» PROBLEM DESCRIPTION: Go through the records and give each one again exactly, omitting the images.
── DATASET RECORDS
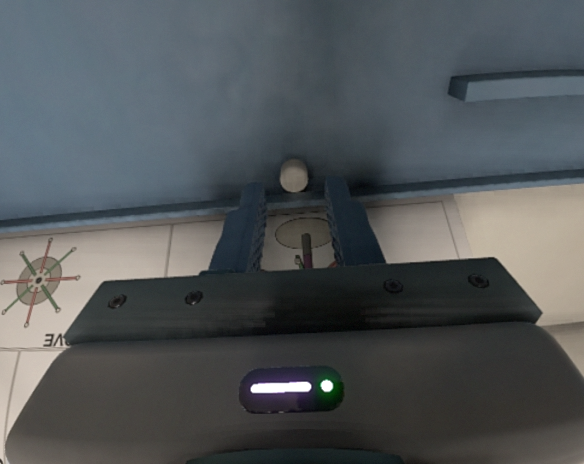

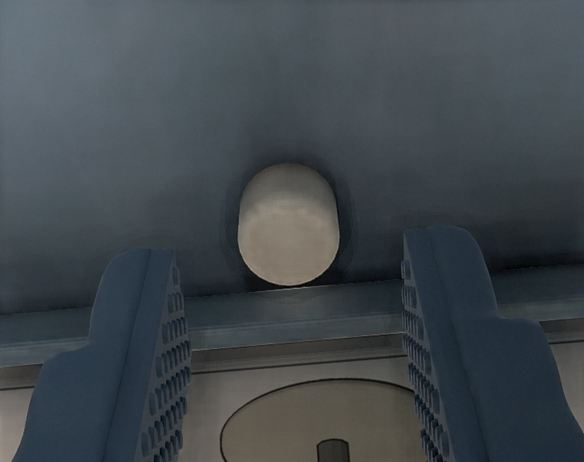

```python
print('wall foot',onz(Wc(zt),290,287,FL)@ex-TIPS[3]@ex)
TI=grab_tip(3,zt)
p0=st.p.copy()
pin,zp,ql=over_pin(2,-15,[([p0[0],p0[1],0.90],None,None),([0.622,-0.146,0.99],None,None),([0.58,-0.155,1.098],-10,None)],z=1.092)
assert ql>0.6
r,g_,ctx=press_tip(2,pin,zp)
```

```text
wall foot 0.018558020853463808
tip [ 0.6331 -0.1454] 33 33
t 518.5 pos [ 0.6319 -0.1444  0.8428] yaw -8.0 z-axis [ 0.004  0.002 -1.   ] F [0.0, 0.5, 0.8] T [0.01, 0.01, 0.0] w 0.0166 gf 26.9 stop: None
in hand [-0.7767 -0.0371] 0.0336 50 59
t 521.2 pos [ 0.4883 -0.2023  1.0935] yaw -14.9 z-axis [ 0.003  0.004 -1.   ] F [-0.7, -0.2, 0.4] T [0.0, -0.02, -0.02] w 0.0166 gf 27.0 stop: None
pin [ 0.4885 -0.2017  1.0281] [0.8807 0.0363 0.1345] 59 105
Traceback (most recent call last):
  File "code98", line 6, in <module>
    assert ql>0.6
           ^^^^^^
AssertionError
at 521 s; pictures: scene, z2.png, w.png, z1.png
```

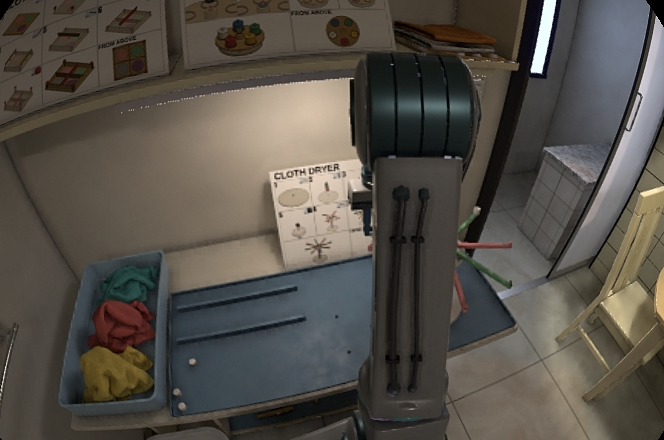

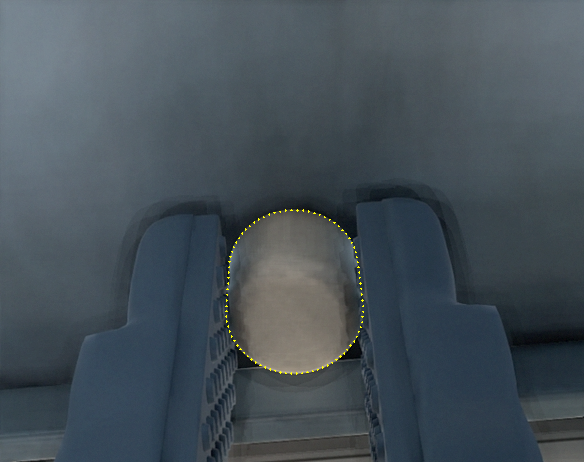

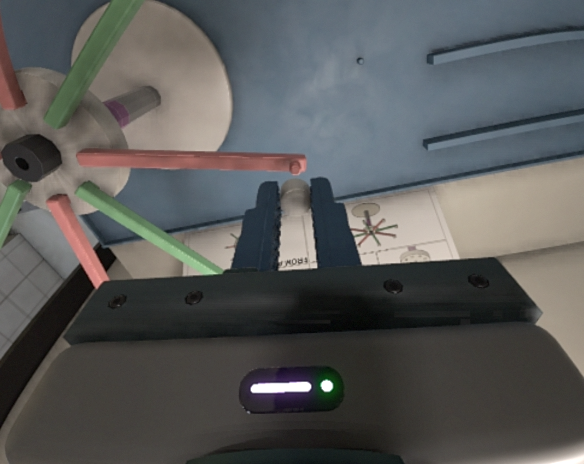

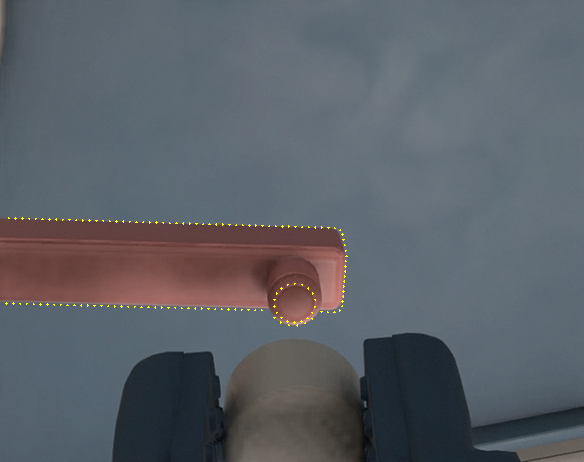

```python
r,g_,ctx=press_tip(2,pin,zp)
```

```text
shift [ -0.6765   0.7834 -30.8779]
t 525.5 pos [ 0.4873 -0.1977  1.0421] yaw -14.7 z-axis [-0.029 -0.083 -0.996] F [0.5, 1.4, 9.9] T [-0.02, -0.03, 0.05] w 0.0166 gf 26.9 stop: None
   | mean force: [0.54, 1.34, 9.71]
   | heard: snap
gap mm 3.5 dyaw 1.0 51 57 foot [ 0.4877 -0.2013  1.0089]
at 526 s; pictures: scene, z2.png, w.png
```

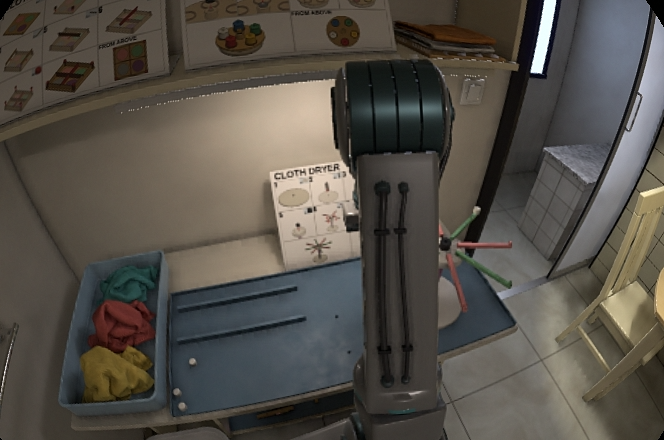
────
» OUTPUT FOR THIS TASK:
```python
print('wall foot',onz(Wc(zt),290,287,FL)@ex-TIPS[3]@ex)
TI=grab_tip(3,zt)
p0=st.p.copy()
pin,zp,ql=over_pin(2,-15,[([p0[0],p0[1],0.90],None,None),([0.622,-0.146,0.99],None,None),([0.58,-0.155,1.098],-10,None)],z=1.092)
assert ql>0.6
r,g_,ctx=press_tip(2,pin,zp)
```

```text
wall foot 0.018558020853463808
tip [ 0.6331 -0.1454] 33 33
t 518.5 pos [ 0.6319 -0.1444  0.8428] yaw -8.0 z-axis [ 0.004  0.002 -1.   ] F [0.0, 0.5, 0.8] T [0.01, 0.01, 0.0] w 0.0166 gf 26.9 stop: None
in hand [-0.7767 -0.0371] 0.0336 50 59
t 521.2 pos [ 0.4883 -0.2023  1.0935] yaw -14.9 z-axis [ 0.003  0.004 -1.   ] F [-0.7, -0.2, 0.4] T [0.0, -0.02, -0.02] w 0.0166 gf 27.0 stop: None
pin [ 0.4885 -0.2017  1.0281] [0.8807 0.0363 0.1345] 59 105
Traceback (most recent call last):
  File "code98", line 6, in <module>
    assert ql>0.6
           ^^^^^^
AssertionError
at 521 s; pictures: scene, z2.png, w.png, z1.png
```





```python
r,g_,ctx=press_tip(2,pin,zp)
```

```text
shift [ -0.6765   0.7834 -30.8779]
t 525.5 pos [ 0.4873 -0.1977  1.0421] yaw -14.7 z-axis [-0.029 -0.083 -0.996] F [0.5, 1.4, 9.9] T [-0.02, -0.03, 0.05] w 0.0166 gf 26.9 stop: None
   | mean force: [0.54, 1.34, 9.71]
   | heard: snap
gap mm 3.5 dyaw 1.0 51 57 foot [ 0.4877 -0.2013  1.0089]
at 526 s; pictures: scene, z2.png, w.png
```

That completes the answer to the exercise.